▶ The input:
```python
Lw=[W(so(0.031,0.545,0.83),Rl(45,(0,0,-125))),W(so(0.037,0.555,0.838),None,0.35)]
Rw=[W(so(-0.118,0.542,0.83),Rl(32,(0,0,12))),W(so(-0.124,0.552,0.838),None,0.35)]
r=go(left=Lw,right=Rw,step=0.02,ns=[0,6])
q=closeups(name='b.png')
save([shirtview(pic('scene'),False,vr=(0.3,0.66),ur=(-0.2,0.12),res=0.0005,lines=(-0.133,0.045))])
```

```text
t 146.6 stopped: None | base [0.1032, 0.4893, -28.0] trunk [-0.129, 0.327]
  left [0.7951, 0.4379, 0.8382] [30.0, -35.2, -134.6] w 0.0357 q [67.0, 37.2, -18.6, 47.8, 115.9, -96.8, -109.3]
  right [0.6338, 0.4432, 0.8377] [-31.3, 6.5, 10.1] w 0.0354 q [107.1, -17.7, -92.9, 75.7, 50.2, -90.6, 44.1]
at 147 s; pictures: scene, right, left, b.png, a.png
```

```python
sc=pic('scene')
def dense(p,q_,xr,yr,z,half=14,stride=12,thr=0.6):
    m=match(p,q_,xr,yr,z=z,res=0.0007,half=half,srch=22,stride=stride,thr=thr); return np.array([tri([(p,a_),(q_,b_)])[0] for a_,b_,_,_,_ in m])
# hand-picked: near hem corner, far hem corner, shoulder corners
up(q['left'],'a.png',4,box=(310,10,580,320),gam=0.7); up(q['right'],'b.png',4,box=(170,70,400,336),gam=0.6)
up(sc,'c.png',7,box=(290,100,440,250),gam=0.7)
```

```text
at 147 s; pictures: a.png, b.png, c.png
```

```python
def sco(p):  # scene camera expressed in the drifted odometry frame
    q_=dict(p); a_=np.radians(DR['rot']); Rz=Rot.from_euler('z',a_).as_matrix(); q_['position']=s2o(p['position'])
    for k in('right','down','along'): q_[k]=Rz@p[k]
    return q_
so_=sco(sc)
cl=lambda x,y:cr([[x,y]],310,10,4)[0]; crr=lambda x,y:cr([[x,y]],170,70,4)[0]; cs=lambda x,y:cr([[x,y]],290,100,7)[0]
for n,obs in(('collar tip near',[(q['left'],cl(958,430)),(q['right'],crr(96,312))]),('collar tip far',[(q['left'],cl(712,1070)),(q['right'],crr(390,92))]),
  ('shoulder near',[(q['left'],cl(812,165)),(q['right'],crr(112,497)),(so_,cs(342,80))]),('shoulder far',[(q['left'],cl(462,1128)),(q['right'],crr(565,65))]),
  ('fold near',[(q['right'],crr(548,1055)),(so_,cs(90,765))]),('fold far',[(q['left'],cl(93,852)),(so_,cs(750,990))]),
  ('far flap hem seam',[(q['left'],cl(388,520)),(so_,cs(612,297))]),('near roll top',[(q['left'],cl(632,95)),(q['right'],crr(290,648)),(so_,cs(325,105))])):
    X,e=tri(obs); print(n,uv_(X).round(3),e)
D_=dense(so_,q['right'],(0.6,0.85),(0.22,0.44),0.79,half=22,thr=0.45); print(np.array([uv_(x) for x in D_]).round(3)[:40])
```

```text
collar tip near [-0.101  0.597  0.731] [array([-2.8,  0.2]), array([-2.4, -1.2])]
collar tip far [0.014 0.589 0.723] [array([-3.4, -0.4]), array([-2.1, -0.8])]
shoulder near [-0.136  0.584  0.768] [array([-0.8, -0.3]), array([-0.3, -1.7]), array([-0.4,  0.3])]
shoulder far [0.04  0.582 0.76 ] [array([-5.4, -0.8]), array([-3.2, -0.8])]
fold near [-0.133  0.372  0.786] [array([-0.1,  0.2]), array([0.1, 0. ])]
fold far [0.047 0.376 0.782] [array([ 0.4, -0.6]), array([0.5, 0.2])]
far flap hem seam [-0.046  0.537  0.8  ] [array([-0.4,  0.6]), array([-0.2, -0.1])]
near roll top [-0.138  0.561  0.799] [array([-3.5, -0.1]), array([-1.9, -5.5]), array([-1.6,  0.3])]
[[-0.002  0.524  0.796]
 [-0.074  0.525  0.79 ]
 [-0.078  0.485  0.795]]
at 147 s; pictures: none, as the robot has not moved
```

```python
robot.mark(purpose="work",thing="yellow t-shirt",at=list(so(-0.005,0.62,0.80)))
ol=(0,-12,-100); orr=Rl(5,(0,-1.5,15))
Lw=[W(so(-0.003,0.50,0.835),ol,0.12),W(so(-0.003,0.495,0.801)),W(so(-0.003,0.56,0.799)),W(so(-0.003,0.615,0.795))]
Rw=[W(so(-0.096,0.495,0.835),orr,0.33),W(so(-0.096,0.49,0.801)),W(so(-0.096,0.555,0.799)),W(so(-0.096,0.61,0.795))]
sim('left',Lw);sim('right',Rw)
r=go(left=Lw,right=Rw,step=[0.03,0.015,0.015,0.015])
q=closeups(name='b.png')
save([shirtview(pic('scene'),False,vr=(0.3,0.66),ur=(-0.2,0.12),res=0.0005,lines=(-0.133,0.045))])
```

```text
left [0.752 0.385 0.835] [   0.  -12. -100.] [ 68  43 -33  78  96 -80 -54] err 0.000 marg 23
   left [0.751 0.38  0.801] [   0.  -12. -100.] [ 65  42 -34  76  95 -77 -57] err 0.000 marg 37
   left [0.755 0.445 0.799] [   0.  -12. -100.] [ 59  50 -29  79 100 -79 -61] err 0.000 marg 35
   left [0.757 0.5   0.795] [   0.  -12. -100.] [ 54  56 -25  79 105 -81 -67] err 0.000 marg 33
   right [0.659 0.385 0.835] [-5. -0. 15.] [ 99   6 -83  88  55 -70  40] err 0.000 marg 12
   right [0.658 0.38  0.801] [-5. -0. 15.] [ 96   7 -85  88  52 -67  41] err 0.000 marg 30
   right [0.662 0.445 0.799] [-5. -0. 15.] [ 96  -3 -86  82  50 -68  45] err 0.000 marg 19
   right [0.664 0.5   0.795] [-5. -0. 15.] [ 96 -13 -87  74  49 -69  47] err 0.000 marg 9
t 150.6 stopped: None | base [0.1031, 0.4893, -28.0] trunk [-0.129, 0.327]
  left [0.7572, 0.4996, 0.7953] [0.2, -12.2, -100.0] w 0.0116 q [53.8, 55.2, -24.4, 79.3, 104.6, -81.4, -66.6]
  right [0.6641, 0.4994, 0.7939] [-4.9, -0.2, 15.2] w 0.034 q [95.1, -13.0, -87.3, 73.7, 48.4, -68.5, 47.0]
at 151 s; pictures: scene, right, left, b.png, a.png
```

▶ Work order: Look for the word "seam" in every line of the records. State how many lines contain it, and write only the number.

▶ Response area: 2